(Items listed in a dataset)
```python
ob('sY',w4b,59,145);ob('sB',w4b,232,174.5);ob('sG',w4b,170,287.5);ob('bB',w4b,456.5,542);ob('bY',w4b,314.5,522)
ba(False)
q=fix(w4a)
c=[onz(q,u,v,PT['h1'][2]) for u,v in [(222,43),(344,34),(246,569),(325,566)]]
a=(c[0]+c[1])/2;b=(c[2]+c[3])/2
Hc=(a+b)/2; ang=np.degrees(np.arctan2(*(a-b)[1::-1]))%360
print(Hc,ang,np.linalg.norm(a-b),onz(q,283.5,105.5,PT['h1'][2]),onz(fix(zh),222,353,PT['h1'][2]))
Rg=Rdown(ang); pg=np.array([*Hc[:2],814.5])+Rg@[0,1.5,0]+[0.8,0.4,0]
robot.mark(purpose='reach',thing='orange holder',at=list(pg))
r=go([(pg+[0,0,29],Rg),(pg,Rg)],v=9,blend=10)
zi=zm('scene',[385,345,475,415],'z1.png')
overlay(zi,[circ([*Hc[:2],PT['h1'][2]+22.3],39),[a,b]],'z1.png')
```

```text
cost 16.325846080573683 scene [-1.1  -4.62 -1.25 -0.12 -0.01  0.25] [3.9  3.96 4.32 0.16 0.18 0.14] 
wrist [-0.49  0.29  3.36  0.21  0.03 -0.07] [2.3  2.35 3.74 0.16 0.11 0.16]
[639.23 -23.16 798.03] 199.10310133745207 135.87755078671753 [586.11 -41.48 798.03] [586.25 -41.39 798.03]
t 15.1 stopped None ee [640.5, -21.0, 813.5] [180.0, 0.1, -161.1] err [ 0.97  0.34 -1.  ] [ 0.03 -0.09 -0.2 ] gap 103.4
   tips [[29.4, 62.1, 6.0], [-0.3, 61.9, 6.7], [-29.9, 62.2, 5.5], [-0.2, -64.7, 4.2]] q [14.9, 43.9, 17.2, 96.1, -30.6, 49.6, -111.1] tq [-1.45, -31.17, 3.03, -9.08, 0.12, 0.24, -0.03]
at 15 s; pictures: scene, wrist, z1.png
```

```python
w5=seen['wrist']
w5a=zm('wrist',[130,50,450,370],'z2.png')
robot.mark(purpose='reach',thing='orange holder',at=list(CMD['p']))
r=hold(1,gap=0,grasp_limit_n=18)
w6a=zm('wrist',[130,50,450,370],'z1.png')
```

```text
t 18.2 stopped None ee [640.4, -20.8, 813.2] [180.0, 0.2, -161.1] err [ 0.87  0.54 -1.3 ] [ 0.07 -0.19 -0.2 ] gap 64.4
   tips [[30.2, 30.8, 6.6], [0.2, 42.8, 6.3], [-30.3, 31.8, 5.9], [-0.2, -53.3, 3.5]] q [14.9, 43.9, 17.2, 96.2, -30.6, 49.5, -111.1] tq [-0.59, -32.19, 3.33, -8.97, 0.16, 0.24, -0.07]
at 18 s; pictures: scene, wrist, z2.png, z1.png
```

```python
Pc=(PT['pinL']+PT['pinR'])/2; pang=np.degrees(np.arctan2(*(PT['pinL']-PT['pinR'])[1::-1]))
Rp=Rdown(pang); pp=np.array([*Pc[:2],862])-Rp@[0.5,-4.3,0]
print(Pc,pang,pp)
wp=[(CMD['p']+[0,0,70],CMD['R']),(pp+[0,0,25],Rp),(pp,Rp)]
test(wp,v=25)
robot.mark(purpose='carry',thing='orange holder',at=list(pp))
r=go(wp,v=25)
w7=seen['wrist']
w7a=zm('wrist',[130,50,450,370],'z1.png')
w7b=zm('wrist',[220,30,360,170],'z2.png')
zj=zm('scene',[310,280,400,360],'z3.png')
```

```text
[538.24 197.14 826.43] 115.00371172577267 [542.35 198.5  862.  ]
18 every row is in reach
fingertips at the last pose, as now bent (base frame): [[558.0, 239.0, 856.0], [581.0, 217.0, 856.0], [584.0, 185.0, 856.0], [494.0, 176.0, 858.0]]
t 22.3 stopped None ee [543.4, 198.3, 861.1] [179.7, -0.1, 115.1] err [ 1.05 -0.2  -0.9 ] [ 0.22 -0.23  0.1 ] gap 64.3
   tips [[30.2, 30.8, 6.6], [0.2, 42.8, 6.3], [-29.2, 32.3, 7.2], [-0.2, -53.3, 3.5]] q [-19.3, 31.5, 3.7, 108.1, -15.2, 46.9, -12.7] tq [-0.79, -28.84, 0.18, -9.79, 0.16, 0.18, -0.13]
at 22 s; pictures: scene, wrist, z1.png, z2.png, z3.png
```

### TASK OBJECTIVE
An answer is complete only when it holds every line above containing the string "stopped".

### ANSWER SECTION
t 15.1 stopped None ee [640.5, -21.0, 813.5] [180.0, 0.1, -161.1] err [ 0.97  0.34 -1.  ] [ 0.03 -0.09 -0.2 ] gap 103.4
t 18.2 stopped None ee [640.4, -20.8, 813.2] [180.0, 0.2, -161.1] err [ 0.87  0.54 -1.3 ] [ 0.07 -0.19 -0.2 ] gap 64.4
t 22.3 stopped None ee [543.4, 198.3, 861.1] [179.7, -0.1, 115.1] err [ 1.05 -0.2  -0.9 ] [ 0.22 -0.23  0.1 ] gap 64.3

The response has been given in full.